All classes with more than 100 students and many with 50 or more will only be offered online. Smaller classes can be offered face-to-face in classrooms large enough to accommodate social distancing. Because there are limited facilities with large spaces, some classes may be scheduled in the evenings or on Saturdays.
Students can expect additional information about their fall course schedules in July. There may be changes in scheduling and teaching format, but tuition rates will remain the same regardless.
For students taking classes on campus in the fall, officials don’t anticipate reducing fees because some services funded by those fees, such as University Health Services, remain operational. Blank said the university is still deciding whether to charge fees for students who take all of their coursework online.
Another unknown is teaching assignments. Some instructors who have an impaired immune system or are simply uncomfortable teaching face-to-face wonder if they will be forced to do so or if they have control of the format in which they lecture.
The university’s plan defers to academic departments to determine the format in which courses will be offered and to work with instructors who have health conditions.
UW-Madison’s graduate student union fears the greatest health risk will fall on the lowest-paid, the teaching assistants, to lead small, in-person classes. Co-president Alejandra Canales said the union is waiting to hear whether personal protective equipment will be provided and if instructors will be expected to enforce mask-wearing.
“As we’re seeing more resistance to wearing masks in public, we have to think about how safety procedures would be enforced, who that would fall on and whether that person has the authority to enforce those measures,” she said.
Will students follow rules?
Student behavior will play a crucial role in reducing the spread of COVID-19, a highly contagious disease for which there is no vaccine and can cause serious respiratory illness or death, especially for the elderly or people with underlying health conditions.
It’s hard to imagine all students will follow the guidelines, particularly when alcohol is involved and judgement becomes impaired, said University of Notre Dame professor Susan Blum, whose research focuses on campus culture and the student experience.
On Blum’s own campus, the discussion has drifted away from punishing those who defy the guidelines and is focused instead on how to encourage them to embrace the restrictions.
UW-Madison officials are optimistic about students’ level of cooperation because so many of them want to be back on campus after half of their spring semester unfolded entirely behind a computer screen.

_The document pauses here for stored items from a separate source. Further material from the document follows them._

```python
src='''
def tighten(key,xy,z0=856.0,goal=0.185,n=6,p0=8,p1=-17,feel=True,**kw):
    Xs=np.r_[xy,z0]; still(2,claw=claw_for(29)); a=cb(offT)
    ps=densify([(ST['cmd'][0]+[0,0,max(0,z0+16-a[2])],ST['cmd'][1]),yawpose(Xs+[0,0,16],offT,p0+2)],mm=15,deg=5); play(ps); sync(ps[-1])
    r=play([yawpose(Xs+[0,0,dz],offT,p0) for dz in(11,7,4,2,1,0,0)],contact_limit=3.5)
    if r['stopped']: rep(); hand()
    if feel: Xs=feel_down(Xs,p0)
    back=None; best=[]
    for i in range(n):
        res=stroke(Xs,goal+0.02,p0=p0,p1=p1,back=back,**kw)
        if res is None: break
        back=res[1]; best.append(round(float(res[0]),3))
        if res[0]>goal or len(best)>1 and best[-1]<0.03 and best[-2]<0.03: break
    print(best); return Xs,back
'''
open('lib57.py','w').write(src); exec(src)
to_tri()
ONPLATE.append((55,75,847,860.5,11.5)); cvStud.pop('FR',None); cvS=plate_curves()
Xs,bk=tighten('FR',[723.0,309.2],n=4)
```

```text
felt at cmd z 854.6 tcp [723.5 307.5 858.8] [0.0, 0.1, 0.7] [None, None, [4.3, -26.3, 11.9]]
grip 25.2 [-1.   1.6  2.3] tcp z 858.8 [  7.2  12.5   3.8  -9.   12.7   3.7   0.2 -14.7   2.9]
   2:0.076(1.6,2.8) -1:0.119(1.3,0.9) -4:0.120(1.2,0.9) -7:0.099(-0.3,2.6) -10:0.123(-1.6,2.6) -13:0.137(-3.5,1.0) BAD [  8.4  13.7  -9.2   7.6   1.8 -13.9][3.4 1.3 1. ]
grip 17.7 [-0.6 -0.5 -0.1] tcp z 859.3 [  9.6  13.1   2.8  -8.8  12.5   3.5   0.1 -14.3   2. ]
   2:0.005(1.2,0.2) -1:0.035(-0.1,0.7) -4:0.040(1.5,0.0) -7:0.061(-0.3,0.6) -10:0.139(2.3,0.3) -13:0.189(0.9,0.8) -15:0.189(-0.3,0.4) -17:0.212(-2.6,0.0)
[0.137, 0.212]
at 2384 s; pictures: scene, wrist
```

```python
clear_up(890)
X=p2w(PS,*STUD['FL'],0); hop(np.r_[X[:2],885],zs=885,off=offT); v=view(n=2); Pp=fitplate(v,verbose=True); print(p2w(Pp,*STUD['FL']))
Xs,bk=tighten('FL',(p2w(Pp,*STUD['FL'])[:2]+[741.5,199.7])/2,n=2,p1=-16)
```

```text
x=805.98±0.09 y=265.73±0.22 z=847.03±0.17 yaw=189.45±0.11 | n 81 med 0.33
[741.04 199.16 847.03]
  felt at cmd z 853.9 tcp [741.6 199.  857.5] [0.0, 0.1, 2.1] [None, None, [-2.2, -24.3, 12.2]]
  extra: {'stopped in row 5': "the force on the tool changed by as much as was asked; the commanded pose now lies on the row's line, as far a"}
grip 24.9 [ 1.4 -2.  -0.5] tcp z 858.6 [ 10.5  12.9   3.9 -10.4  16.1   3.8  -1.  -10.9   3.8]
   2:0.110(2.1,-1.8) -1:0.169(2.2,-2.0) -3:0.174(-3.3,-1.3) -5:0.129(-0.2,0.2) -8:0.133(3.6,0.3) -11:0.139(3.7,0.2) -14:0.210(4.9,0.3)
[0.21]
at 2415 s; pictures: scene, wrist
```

A marketing campaign will educate students on the importance of following health guidelines.
The safest bet would be for students to stay home, Blum said. But a host of reasons have led most residential colleges to decide to reopen — students on the cusp of finishing their degree, families who are unwilling to fork over full tuition for an entirely online experience, employees whose livelihoods depend on the schools, institutions that cannot financially afford to continue operating the way they have during the pandemic so far.
“All of these things are completely intertwined so I can certainly understand why all of these college leaders want to reopen,” she said. “But the downsides are pretty numerous as well. I wouldn’t want to trust the survival of vulnerable members of the community to the judgement of all students gathered on a college campus.”
Even students are somewhat skeptical of their peers’ ability to follow social distancing guidelines. Some photos on social media show lines of UW-Madison students crowded outside college bars and waiting to get inside since the statewide stay-at-home order lifted.
“It would take a big culture shift that would have to be student-led,” UW-Madison student government leader Laura Downer said. “I don’t know if I see that shift happening yet.”
State Journal reporter David Wahlberg contributed to this report.